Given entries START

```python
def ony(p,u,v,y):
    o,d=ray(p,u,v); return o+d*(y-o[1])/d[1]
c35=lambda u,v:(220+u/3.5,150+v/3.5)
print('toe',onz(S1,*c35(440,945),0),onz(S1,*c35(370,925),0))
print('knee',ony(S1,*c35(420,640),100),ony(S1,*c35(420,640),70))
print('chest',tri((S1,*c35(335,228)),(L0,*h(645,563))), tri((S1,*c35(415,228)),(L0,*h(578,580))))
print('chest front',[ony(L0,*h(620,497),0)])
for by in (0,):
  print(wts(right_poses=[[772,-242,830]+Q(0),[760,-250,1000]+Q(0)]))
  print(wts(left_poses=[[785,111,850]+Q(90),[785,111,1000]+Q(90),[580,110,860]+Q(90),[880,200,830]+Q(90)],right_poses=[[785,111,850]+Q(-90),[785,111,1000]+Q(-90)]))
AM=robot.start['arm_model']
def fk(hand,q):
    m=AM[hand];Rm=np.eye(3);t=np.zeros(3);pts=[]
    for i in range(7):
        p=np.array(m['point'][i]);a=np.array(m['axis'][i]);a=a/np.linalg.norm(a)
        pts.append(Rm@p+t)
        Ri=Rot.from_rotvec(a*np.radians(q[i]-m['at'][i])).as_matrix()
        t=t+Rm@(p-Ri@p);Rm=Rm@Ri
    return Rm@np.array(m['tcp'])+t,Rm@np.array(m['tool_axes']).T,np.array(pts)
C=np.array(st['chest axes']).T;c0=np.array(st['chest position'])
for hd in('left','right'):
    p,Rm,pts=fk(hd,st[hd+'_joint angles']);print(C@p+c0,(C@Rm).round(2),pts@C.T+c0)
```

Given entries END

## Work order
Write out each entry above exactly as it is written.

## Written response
```python
def ony(p,u,v,y):
    o,d=ray(p,u,v); return o+d*(y-o[1])/d[1]
c35=lambda u,v:(220+u/3.5,150+v/3.5)
print('toe',onz(S1,*c35(440,945),0),onz(S1,*c35(370,925),0))
print('knee',ony(S1,*c35(420,640),100),ony(S1,*c35(420,640),70))
print('chest',tri((S1,*c35(335,228)),(L0,*h(645,563))), tri((S1,*c35(415,228)),(L0,*h(578,580))))
print('chest front',[ony(L0,*h(620,497),0)])
for by in (0,):
  print(wts(right_poses=[[772,-242,830]+Q(0),[760,-250,1000]+Q(0)]))
  print(wts(left_poses=[[785,111,850]+Q(90),[785,111,1000]+Q(90),[580,110,860]+Q(90),[880,200,830]+Q(90)],right_poses=[[785,111,850]+Q(-90),[785,111,1000]+Q(-90)]))
AM=robot.start['arm_model']
def fk(hand,q):
    m=AM[hand];Rm=np.eye(3);t=np.zeros(3);pts=[]
    for i in range(7):
        p=np.array(m['point'][i]);a=np.array(m['axis'][i]);a=a/np.linalg.norm(a)
        pts.append(Rm@p+t)
        Ri=Rot.from_rotvec(a*np.radians(q[i]-m['at'][i])).as_matrix()
        t=t+Rm@(p-Ri@p);Rm=Rm@Ri
    return Rm@np.array(m['tcp'])+t,Rm@np.array(m['tool_axes']).T,np.array(pts)
C=np.array(st['chest axes']).T;c0=np.array(st['chest position'])
for hd in('left','right'):
    p,Rm,pts=fk(hd,st[hd+'_joint angles']);print(C@p+c0,(C@Rm).round(2),pts@C.T+c0)
```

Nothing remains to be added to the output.